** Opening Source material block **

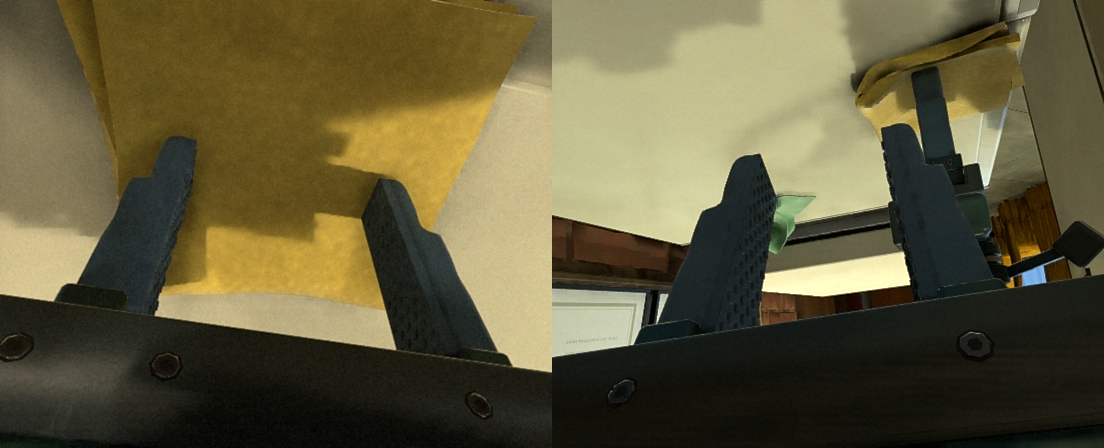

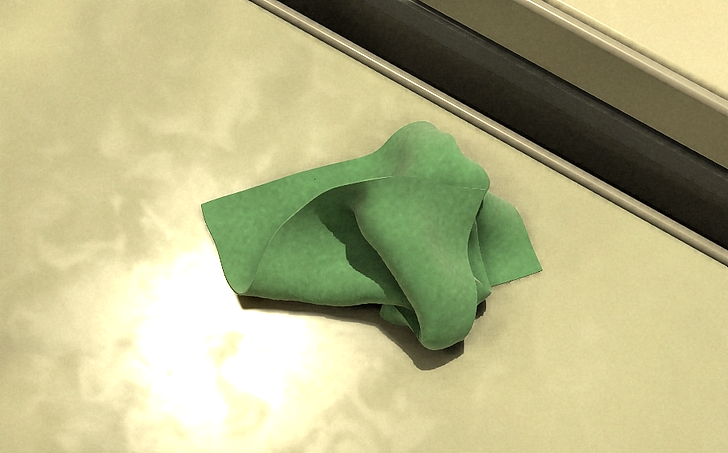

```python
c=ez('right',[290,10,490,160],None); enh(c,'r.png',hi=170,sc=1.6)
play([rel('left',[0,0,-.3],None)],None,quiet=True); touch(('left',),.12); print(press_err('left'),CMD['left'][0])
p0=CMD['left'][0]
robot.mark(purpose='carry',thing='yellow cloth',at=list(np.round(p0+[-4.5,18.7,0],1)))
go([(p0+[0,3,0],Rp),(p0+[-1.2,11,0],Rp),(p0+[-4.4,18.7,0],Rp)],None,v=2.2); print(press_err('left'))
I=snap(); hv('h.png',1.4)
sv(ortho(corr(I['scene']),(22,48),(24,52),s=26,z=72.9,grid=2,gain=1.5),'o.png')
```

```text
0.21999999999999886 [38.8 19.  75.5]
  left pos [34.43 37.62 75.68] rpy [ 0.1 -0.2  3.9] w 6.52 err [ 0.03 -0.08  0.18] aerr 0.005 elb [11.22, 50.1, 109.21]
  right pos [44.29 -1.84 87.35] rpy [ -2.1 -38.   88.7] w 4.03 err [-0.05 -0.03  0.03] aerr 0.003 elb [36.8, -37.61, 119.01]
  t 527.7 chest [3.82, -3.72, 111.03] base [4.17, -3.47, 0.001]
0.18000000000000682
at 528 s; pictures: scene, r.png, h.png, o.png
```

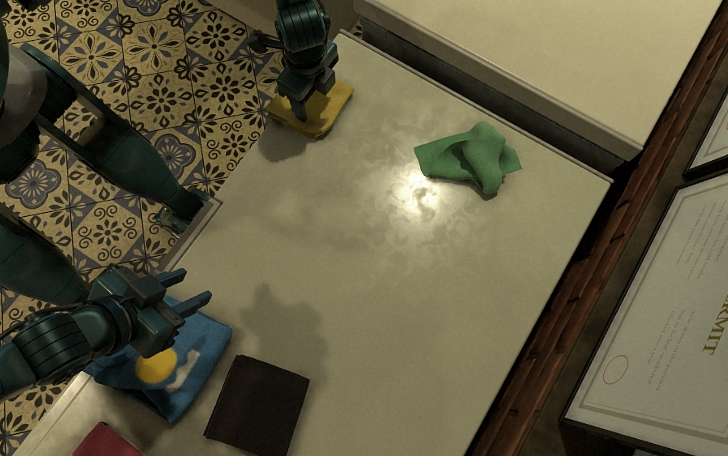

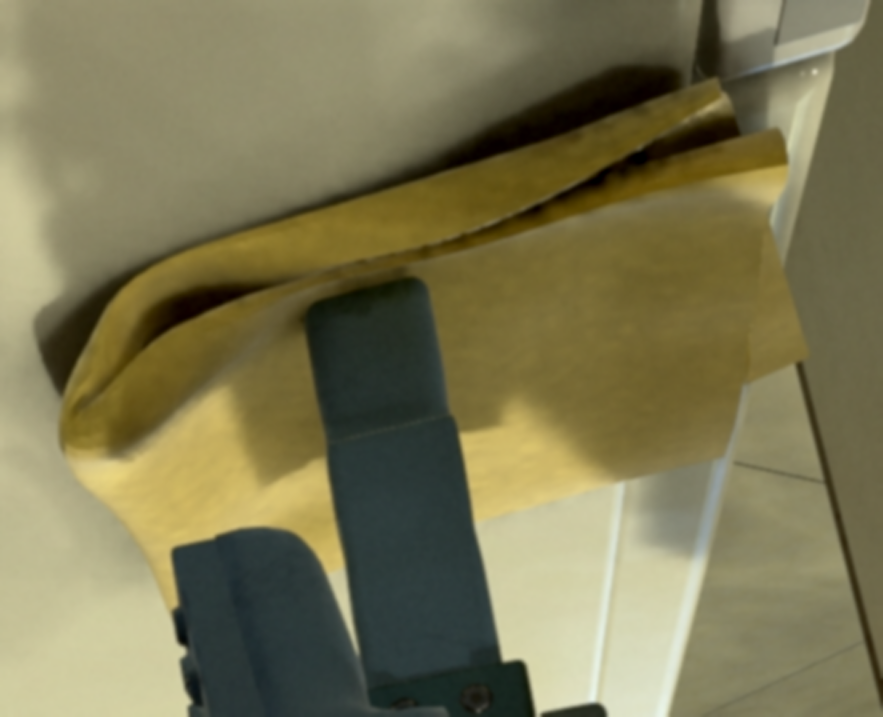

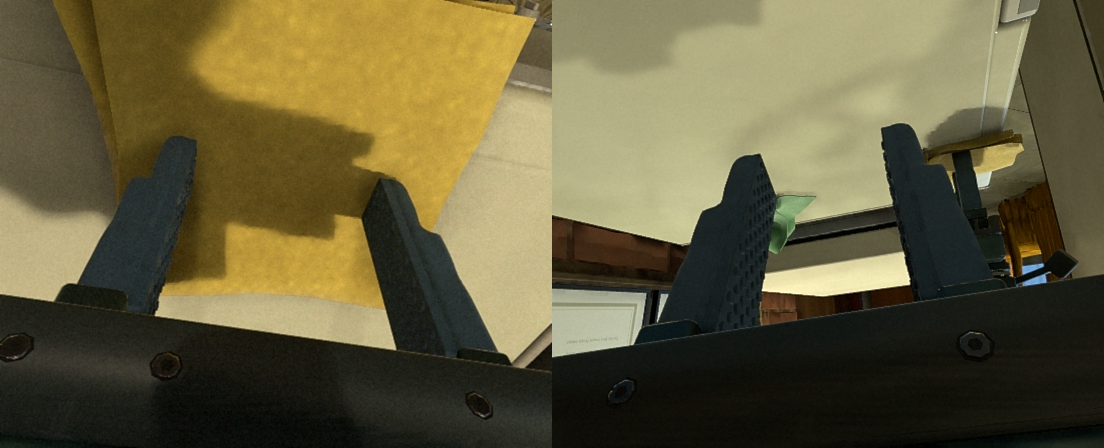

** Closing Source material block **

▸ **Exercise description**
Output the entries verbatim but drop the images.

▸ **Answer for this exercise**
```python
c=ez('right',[290,10,490,160],None); enh(c,'r.png',hi=170,sc=1.6)
play([rel('left',[0,0,-.3],None)],None,quiet=True); touch(('left',),.12); print(press_err('left'),CMD['left'][0])
p0=CMD['left'][0]
robot.mark(purpose='carry',thing='yellow cloth',at=list(np.round(p0+[-4.5,18.7,0],1)))
go([(p0+[0,3,0],Rp),(p0+[-1.2,11,0],Rp),(p0+[-4.4,18.7,0],Rp)],None,v=2.2); print(press_err('left'))
I=snap(); hv('h.png',1.4)
sv(ortho(corr(I['scene']),(22,48),(24,52),s=26,z=72.9,grid=2,gain=1.5),'o.png')
```

```text
0.21999999999999886 [38.8 19.  75.5]
  left pos [34.43 37.62 75.68] rpy [ 0.1 -0.2  3.9] w 6.52 err [ 0.03 -0.08  0.18] aerr 0.005 elb [11.22, 50.1, 109.21]
  right pos [44.29 -1.84 87.35] rpy [ -2.1 -38.   88.7] w 4.03 err [-0.05 -0.03  0.03] aerr 0.003 elb [36.8, -37.61, 119.01]
  t 527.7 chest [3.82, -3.72, 111.03] base [4.17, -3.47, 0.001]
0.18000000000000682
at 528 s; pictures: scene, r.png, h.png, o.png
```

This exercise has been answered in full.